The second innovation is precursor-state engineering. Mechanically mixed oxides, chemically mixed spinel/halite ceramics, pulverized pre-sintered oxides, and oxide–hydride mixtures all follow different reaction paths. Their phase architecture controls reduction onset, intermediate phases, porosity evolution, elemental partitioning, and final microstructure.
The third innovation is the phase-resolved use of in situ synchrotron diffraction. The studies identify transient halite, spinel, Mn3O4, MnO, BCC, FCC variants, TiHx, α-Ti(H), β-Ti(H), Ti2Ni, Ni3Ti, Ni4Ti3, and NiTi formation during reaction. This converts hydrogen reduction from a mass-loss experiment into a mechanistic, time-resolved transformation sequence.
The fourth innovation is functional microstructure generation. The route can produce not only bulk alloys, but also alloy–oxide composites, nanoporous metal/oxide structures, metallic nanoparticles on oxide supports, and intermetallic shape-memory phases. This widens the scope from decarbonized extraction to microstructure synthesis.
Perspective of Direct Alloy Synthesis from Oxides by Hydrogen Reduction
These works establish a scientific foundation for one-step metallurgy: direct conversion of designed oxide precursors into alloys by hydrogen. The approach can reduce process complexity, avoid repeated heating and melting steps, and replace carbon-based reduction by water-forming redox chemistry. Its success will depend on controlling four coupled fields: oxygen chemical potential, hydrogen activity, diffusion length, and evolving porosity.
The remaining challenges are clear.
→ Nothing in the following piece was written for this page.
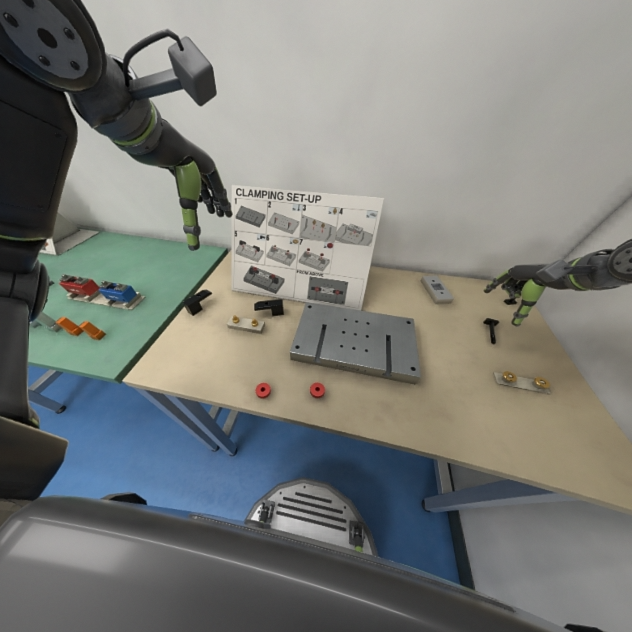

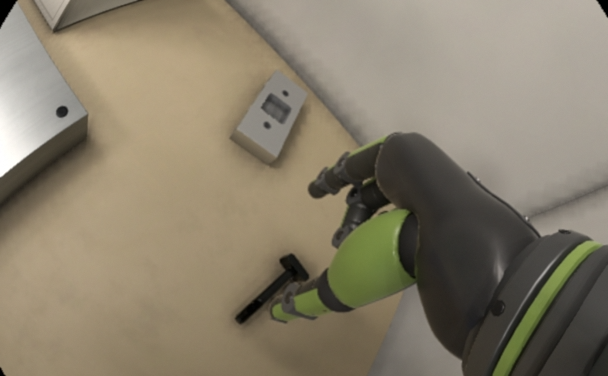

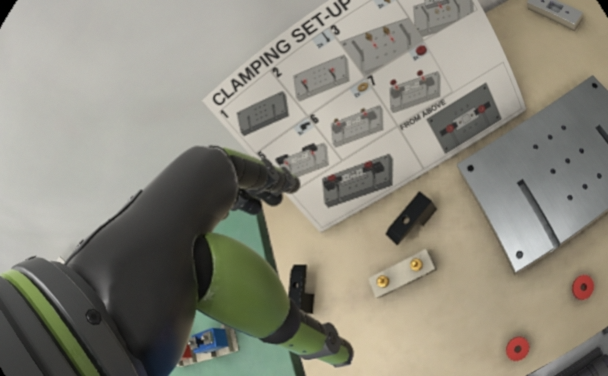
Stable oxides such as MnO and Cr2O3 require either stronger thermodynamic sinks, higher temperature, longer holding, or optimized precursor geometry. Premature sintering can close gas pathways and arrest reduction. Residual oxygen can stabilize unwanted oxide or oxy-intermetallic phases. Retained hydrogen can suppress functional transformations, as shown for NiTi. Local chemical heterogeneity can produce metastable BCC/FCC partitioning and incomplete alloy homogenization.
The importance of the work is that these limitations are now mechanistically mapped. The studies provide quantitative design rules for future oxide-to-alloy synthesis: choose oxide mixtures by alloy activity, design precursor phases by thermodynamic stability, control porosity for gas transport, and use thermal profiles that synchronize reduction, interdiffusion, and sintering.
The broader message is simple and powerful: alloys need not be made only from purified metals in the liquid state. They can be grown directly from oxides, in the solid state, by using hydrogen as both reductant and process variable. This brings extractive metallurgy, physical metallurgy, and microstructure design into one common processing step.